August 2nd, 2010 at 5:36 am
Wow, I guess there are complainers everywhere no matter where you go. This is an article written for people using digital cameras to try something different. It’s quite clear in the title. And yet you’ve got this bunch of people that feel that they have to tell people how uncool this is and why not go buy a real Lomo. It’s cheap and easy. Riiiiggght, it’s easier to go and buy another camera and start worrying about film again. I’m sure that the people reading this article about digital photography really read the whole article because they wanted to be convinced to go and buy an old fashioned camera somewhere. I agree, some of them did. And good for them, but they didn’t need any of your negative comments to make that decision. Find a misery forum or something and vent in a forum where people actually want to hear it.

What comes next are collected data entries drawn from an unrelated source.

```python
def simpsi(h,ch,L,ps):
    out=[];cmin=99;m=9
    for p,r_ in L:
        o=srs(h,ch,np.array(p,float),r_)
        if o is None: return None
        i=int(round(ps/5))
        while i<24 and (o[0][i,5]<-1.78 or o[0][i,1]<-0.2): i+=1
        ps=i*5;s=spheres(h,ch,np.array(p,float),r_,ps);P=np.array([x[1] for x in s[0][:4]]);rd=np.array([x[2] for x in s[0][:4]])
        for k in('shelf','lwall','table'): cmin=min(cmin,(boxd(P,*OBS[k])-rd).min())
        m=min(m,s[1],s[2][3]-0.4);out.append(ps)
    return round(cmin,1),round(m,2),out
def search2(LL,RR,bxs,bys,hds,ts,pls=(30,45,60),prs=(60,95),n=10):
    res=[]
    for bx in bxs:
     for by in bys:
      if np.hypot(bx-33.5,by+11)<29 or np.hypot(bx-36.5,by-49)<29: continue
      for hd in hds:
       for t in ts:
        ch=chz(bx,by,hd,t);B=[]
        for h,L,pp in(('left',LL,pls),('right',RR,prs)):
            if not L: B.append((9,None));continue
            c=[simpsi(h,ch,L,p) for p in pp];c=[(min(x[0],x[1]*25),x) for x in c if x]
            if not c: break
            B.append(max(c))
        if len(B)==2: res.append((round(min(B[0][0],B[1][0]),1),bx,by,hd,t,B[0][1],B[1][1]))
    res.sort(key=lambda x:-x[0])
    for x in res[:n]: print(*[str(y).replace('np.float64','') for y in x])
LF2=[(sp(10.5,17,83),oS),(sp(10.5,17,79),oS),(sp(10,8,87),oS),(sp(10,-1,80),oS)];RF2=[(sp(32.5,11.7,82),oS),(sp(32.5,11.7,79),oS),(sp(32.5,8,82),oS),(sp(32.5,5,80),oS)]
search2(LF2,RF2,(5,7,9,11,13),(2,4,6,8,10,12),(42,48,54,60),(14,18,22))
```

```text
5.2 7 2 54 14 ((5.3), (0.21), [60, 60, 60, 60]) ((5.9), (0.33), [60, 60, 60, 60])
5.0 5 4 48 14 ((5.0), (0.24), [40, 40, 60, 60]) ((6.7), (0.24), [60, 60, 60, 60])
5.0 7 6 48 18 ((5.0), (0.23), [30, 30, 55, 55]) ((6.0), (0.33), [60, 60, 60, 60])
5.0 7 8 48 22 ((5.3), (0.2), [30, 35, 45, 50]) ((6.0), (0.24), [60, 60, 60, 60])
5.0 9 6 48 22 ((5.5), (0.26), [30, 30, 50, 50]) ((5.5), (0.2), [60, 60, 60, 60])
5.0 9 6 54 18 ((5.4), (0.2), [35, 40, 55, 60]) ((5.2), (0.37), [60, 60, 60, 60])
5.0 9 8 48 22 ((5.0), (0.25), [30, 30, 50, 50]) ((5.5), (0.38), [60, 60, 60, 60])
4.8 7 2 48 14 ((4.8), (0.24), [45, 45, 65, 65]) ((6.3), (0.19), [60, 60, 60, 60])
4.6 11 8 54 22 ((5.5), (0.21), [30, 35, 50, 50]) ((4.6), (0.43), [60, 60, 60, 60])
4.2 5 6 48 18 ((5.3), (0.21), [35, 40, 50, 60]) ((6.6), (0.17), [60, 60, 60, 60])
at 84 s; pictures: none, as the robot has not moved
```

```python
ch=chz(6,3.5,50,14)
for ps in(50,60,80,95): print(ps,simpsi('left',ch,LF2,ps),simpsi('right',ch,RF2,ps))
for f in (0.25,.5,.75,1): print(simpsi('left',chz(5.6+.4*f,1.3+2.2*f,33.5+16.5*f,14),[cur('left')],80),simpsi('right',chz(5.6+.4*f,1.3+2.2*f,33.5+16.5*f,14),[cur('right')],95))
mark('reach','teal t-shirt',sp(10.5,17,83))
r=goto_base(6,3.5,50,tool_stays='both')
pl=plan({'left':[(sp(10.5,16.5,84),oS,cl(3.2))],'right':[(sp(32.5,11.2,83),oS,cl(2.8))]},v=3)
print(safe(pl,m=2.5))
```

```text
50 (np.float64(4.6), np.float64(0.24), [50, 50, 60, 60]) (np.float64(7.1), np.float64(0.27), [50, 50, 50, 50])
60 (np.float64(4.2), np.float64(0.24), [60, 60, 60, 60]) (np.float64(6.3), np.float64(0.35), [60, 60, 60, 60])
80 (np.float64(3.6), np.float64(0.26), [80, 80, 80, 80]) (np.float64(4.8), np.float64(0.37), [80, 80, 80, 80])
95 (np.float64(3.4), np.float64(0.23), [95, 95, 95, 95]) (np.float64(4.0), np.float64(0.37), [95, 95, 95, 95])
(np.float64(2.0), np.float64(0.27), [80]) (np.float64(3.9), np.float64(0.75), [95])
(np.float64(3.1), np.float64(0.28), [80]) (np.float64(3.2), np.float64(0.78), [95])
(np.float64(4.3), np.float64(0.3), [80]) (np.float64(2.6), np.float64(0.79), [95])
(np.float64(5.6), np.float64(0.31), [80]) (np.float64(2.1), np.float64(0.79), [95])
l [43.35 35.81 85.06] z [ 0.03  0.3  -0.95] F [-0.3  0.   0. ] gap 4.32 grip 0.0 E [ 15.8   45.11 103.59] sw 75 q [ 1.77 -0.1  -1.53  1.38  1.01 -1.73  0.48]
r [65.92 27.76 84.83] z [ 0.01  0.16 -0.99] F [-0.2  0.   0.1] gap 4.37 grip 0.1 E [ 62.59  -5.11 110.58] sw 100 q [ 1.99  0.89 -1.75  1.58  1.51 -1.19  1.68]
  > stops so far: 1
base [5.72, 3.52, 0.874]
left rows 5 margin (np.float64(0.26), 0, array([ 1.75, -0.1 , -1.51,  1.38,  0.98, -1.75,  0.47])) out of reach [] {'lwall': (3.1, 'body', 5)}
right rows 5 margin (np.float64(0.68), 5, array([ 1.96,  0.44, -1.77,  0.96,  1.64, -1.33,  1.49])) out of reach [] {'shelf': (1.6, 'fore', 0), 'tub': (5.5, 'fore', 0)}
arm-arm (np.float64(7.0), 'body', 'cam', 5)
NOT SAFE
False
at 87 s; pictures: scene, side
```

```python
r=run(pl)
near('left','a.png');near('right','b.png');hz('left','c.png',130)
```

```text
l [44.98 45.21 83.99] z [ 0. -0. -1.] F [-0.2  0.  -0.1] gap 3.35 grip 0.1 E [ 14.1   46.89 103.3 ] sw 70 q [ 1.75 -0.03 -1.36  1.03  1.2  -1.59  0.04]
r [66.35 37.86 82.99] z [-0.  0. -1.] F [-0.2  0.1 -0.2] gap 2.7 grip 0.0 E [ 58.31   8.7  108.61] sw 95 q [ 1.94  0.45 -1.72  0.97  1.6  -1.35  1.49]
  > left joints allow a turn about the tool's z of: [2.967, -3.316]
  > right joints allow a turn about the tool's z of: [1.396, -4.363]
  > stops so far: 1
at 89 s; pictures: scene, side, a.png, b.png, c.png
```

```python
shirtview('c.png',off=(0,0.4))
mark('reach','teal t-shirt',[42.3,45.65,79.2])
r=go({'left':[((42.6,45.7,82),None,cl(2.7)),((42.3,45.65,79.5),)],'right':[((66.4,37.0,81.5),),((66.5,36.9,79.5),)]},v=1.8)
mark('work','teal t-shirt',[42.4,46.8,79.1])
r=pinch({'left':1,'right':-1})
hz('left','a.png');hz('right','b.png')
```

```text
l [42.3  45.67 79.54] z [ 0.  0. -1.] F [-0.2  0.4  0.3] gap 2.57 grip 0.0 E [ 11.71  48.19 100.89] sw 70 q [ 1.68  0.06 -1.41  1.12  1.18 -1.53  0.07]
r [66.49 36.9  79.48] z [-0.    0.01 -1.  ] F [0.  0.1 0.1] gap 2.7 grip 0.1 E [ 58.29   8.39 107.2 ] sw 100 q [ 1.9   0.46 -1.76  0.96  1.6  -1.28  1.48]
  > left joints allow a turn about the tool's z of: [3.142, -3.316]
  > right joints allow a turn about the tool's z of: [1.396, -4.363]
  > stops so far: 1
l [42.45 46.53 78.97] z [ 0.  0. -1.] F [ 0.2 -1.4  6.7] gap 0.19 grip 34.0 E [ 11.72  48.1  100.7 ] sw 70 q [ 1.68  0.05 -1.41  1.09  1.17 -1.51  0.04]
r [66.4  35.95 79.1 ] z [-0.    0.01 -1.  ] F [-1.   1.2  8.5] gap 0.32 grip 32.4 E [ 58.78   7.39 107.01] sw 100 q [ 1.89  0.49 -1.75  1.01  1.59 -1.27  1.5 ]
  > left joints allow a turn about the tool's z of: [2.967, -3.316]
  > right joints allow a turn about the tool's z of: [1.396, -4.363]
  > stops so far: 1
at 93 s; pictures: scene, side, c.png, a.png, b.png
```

August 2nd, 2010 at 6:31 pm
Nice tutorial.
People complaining that one should get a photo right out of the camera and not Photoshop it are just plain wrong. Great film photographers of the past, including Ansel Adams used the chemical darkroom to enhance their photos. Now it’s the digi-lightroom. While a merely good photo cannot necessarily be made great, a great photo can be made extraordinary in the digi-lightroom.
That said, I do believe this would be much easier to produce in Lightroom instead of PS. I do that all the time, saving the more cumbersome PS for special effects.
Lumico
August 2nd, 2010 at 7:19 pm
Love this effect…thanks…
August 4th, 2010 at 1:24 am
Brilliant Tutorial – LOVE the effect – know it’s not the real thing but hey – most people out there looking at it wouldn’t know the difference. I like what it does to my images – it gives them an edge. Many thanks for sharing.
August 8th, 2010 at 7:05 am
ow please this is getting tedious… it’s just like making MDF-board cabinets’ putting a wood-grain-sticker on it and calling it “wooden-cabinet” it’s tacky and not real, calling carpenters “old-school”
….and from the armchair-comfort/safety …what’s the greatness or novelty about that…no ambition to strive for higher…to push your own limits?
let me clear..if you want to be tacky..you have all the right to it, absolutely, no contestabout tthat…. just be honest about that
…just as honest as saying it’s (poorly) photoshopped
..or that it’s imitation wood
…
August 8th, 2010 at 9:17 am
hmm my thoughts were running ahead of my typing : “….and from the armchair-comfort/safety …” i mean from “Photoshop by clicking random actions” can hardly being considered artistic…unless you call “coloring by the numbers ” artistic….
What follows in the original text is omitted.